The email to employees said Covid-19 and the subsequent lockdown have been around for some time now. “What seemed like a two-three months phenomenon in the beginning, has turned out to be a pandemic with serious implications on both lives and livelihood. More importantly, it is increasingly clear that the pandemic is not going away anytime soon. Entire mankind is praying and hoping for quick discovery of a vaccine and antidote,” it said.

At the end of March, KMB and its promoter had committed Rs 25 crore each to the PM-Cares Fund and the bank committed another `10 crore to the Maharashtra CM Relief Fund.

The communication further stated that Covid-19 is wreaking havoc on the economy which, in turn, will impact a financial services firm like KMB. Hence, the bank needs to recalibrate its costs and operations, well in advance, to ensure sustainability of its businesses.

The email reminded employees that earlier, the Kotak leadership team has voluntarily surrendered 15% of their pay for FY21, and executive vice-chairman and managing director Uday Kotak has chosen to take only a token salary for the year. “Now, it appears, we will require wider participation,” the email said.

In the last few weeks, market experts have said KMB is better poised to weather the Covid storm than its peers.
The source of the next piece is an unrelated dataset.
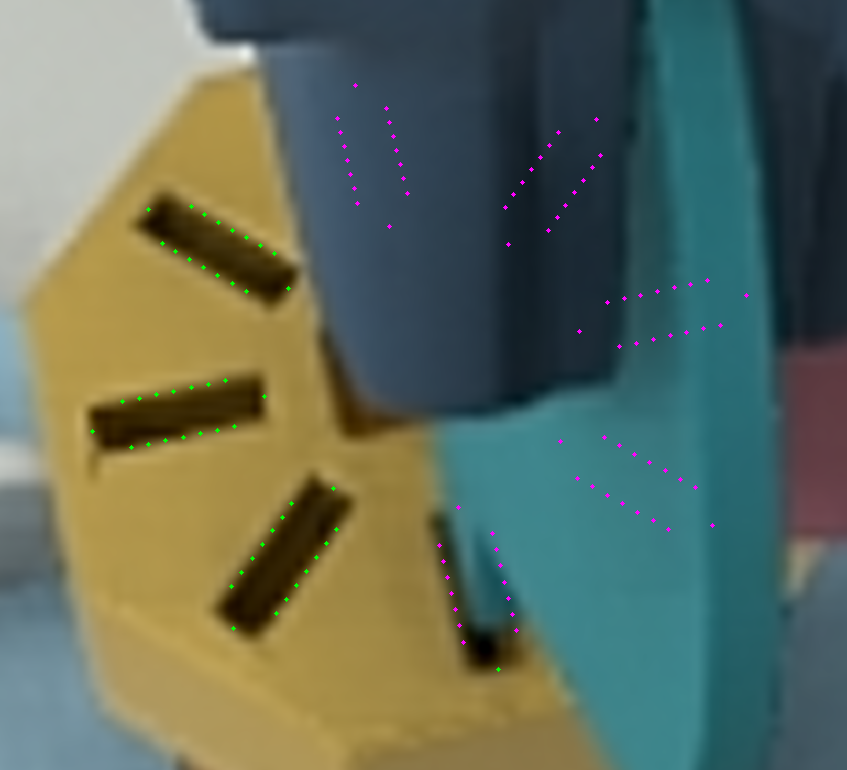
Christopher Wood, global head of equity strategy at investment bank Jefferies, said in a recent note that the bank was removing HDFC Bank and ICICI Bank from its portfolio while increasing KMB’s weightage.

“For reasons of sentiment more than logic, GREED & fear will maintain one bank. But this will be the bank which has the best history of growing through past negative credit cycles and, in an interesting move, raised equity capital … presumably to prepare for troubled times ahead,” Wood wrote in a reference to KMB.